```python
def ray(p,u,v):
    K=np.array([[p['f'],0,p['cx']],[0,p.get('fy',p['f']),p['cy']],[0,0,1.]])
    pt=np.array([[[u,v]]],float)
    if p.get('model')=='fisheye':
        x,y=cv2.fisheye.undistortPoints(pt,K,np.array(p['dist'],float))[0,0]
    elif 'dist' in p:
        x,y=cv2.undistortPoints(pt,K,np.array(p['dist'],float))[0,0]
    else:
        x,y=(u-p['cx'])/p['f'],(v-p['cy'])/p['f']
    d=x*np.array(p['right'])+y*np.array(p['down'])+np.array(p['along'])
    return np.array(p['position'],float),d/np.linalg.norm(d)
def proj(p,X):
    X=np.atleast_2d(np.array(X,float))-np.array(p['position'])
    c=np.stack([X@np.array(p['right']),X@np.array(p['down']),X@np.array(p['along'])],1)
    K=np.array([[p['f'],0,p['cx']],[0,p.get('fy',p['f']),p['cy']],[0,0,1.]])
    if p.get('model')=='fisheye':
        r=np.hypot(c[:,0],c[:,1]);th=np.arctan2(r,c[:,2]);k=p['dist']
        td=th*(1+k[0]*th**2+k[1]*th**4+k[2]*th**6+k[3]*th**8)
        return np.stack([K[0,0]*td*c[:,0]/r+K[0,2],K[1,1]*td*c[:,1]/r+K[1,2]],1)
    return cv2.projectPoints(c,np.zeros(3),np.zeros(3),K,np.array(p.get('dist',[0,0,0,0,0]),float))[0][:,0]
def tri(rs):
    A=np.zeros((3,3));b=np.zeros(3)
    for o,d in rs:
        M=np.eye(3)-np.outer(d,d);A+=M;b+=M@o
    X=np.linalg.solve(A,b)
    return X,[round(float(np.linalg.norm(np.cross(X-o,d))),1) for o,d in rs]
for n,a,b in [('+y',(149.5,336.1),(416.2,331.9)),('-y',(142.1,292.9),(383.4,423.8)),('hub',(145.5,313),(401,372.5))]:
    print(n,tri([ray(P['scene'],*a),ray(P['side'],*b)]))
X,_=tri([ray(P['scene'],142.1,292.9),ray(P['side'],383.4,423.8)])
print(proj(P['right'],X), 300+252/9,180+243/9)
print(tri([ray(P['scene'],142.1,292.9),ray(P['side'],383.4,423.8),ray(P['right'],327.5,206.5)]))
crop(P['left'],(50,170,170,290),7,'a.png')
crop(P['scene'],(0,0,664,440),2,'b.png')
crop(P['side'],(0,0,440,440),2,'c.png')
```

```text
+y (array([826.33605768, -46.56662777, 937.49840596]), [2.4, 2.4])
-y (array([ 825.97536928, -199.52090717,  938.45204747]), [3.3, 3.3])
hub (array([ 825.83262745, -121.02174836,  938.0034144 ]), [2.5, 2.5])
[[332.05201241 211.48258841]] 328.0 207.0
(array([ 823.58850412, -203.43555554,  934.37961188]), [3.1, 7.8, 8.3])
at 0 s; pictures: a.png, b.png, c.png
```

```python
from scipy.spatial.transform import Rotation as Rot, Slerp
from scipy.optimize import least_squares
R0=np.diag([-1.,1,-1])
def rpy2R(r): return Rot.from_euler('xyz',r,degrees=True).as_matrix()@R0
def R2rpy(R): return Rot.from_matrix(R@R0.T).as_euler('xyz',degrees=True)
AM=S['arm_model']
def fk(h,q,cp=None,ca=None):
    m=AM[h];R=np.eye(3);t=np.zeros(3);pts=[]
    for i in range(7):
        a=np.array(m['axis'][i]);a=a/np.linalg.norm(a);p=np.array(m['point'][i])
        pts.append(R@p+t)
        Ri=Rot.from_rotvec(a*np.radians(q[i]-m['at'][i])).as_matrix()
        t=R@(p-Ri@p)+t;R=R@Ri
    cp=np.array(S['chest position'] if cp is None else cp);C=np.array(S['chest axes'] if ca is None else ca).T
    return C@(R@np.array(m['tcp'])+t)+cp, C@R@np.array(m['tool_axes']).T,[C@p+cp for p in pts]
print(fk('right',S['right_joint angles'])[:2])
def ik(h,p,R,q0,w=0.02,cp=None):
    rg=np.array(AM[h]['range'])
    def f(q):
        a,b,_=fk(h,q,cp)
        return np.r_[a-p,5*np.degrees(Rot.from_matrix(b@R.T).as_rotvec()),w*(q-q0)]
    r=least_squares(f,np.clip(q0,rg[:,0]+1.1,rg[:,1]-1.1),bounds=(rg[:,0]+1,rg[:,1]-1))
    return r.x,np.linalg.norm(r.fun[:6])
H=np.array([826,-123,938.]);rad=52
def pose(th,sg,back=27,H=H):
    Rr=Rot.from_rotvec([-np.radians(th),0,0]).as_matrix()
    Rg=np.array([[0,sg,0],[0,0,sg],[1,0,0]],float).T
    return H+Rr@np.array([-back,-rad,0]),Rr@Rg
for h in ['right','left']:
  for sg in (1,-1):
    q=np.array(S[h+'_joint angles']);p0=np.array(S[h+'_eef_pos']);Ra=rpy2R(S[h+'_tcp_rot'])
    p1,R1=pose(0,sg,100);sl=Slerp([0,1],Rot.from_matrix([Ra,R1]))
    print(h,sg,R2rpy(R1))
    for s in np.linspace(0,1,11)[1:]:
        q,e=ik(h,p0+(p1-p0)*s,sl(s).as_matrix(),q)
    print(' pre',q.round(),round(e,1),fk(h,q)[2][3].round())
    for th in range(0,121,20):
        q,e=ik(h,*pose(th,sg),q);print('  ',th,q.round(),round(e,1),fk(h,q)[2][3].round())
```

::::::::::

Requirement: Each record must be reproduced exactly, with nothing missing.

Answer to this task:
```python
def ray(p,u,v):
    K=np.array([[p['f'],0,p['cx']],[0,p.get('fy',p['f']),p['cy']],[0,0,1.]])
    pt=np.array([[[u,v]]],float)
    if p.get('model')=='fisheye':
        x,y=cv2.fisheye.undistortPoints(pt,K,np.array(p['dist'],float))[0,0]
    elif 'dist' in p:
        x,y=cv2.undistortPoints(pt,K,np.array(p['dist'],float))[0,0]
    else:
        x,y=(u-p['cx'])/p['f'],(v-p['cy'])/p['f']
    d=x*np.array(p['right'])+y*np.array(p['down'])+np.array(p['along'])
    return np.array(p['position'],float),d/np.linalg.norm(d)
def proj(p,X):
    X=np.atleast_2d(np.array(X,float))-np.array(p['position'])
    c=np.stack([X@np.array(p['right']),X@np.array(p['down']),X@np.array(p['along'])],1)
    K=np.array([[p['f'],0,p['cx']],[0,p.get('fy',p['f']),p['cy']],[0,0,1.]])
    if p.get('model')=='fisheye':
        r=np.hypot(c[:,0],c[:,1]);th=np.arctan2(r,c[:,2]);k=p['dist']
        td=th*(1+k[0]*th**2+k[1]*th**4+k[2]*th**6+k[3]*th**8)
        return np.stack([K[0,0]*td*c[:,0]/r+K[0,2],K[1,1]*td*c[:,1]/r+K[1,2]],1)
    return cv2.projectPoints(c,np.zeros(3),np.zeros(3),K,np.array(p.get('dist',[0,0,0,0,0]),float))[0][:,0]
def tri(rs):
    A=np.zeros((3,3));b=np.zeros(3)
    for o,d in rs:
        M=np.eye(3)-np.outer(d,d);A+=M;b+=M@o
    X=np.linalg.solve(A,b)
    return X,[round(float(np.linalg.norm(np.cross(X-o,d))),1) for o,d in rs]
for n,a,b in [('+y',(149.5,336.1),(416.2,331.9)),('-y',(142.1,292.9),(383.4,423.8)),('hub',(145.5,313),(401,372.5))]:
    print(n,tri([ray(P['scene'],*a),ray(P['side'],*b)]))
X,_=tri([ray(P['scene'],142.1,292.9),ray(P['side'],383.4,423.8)])
print(proj(P['right'],X), 300+252/9,180+243/9)
print(tri([ray(P['scene'],142.1,292.9),ray(P['side'],383.4,423.8),ray(P['right'],327.5,206.5)]))
crop(P['left'],(50,170,170,290),7,'a.png')
crop(P['scene'],(0,0,664,440),2,'b.png')
crop(P['side'],(0,0,440,440),2,'c.png')
```

```text
+y (array([826.33605768, -46.56662777, 937.49840596]), [2.4, 2.4])
-y (array([ 825.97536928, -199.52090717,  938.45204747]), [3.3, 3.3])
hub (array([ 825.83262745, -121.02174836,  938.0034144 ]), [2.5, 2.5])
[[332.05201241 211.48258841]] 328.0 207.0
(array([ 823.58850412, -203.43555554,  934.37961188]), [3.1, 7.8, 8.3])
at 0 s; pictures: a.png, b.png, c.png
```

```python
from scipy.spatial.transform import Rotation as Rot, Slerp
from scipy.optimize import least_squares
R0=np.diag([-1.,1,-1])
def rpy2R(r): return Rot.from_euler('xyz',r,degrees=True).as_matrix()@R0
def R2rpy(R): return Rot.from_matrix(R@R0.T).as_euler('xyz',degrees=True)
AM=S['arm_model']
def fk(h,q,cp=None,ca=None):
    m=AM[h];R=np.eye(3);t=np.zeros(3);pts=[]
    for i in range(7):
        a=np.array(m['axis'][i]);a=a/np.linalg.norm(a);p=np.array(m['point'][i])
        pts.append(R@p+t)
        Ri=Rot.from_rotvec(a*np.radians(q[i]-m['at'][i])).as_matrix()
        t=R@(p-Ri@p)+t;R=R@Ri
    cp=np.array(S['chest position'] if cp is None else cp);C=np.array(S['chest axes'] if ca is None else ca).T
    return C@(R@np.array(m['tcp'])+t)+cp, C@R@np.array(m['tool_axes']).T,[C@p+cp for p in pts]
print(fk('right',S['right_joint angles'])[:2])
def ik(h,p,R,q0,w=0.02,cp=None):
    rg=np.array(AM[h]['range'])
    def f(q):
        a,b,_=fk(h,q,cp)
        return np.r_[a-p,5*np.degrees(Rot.from_matrix(b@R.T).as_rotvec()),w*(q-q0)]
    r=least_squares(f,np.clip(q0,rg[:,0]+1.1,rg[:,1]-1.1),bounds=(rg[:,0]+1,rg[:,1]-1))
    return r.x,np.linalg.norm(r.fun[:6])
H=np.array([826,-123,938.]);rad=52
def pose(th,sg,back=27,H=H):
    Rr=Rot.from_rotvec([-np.radians(th),0,0]).as_matrix()
    Rg=np.array([[0,sg,0],[0,0,sg],[1,0,0]],float).T
    return H+Rr@np.array([-back,-rad,0]),Rr@Rg
for h in ['right','left']:
  for sg in (1,-1):
    q=np.array(S[h+'_joint angles']);p0=np.array(S[h+'_eef_pos']);Ra=rpy2R(S[h+'_tcp_rot'])
    p1,R1=pose(0,sg,100);sl=Slerp([0,1],Rot.from_matrix([Ra,R1]))
    print(h,sg,R2rpy(R1))
    for s in np.linspace(0,1,11)[1:]:
        q,e=ik(h,p0+(p1-p0)*s,sl(s).as_matrix(),q)
    print(' pre',q.round(),round(e,1),fk(h,q)[2][3].round())
    for th in range(0,121,20):
        q,e=ik(h,*pose(th,sg),q);print('  ',th,q.round(),round(e,1),fk(h,q)[2][3].round())
```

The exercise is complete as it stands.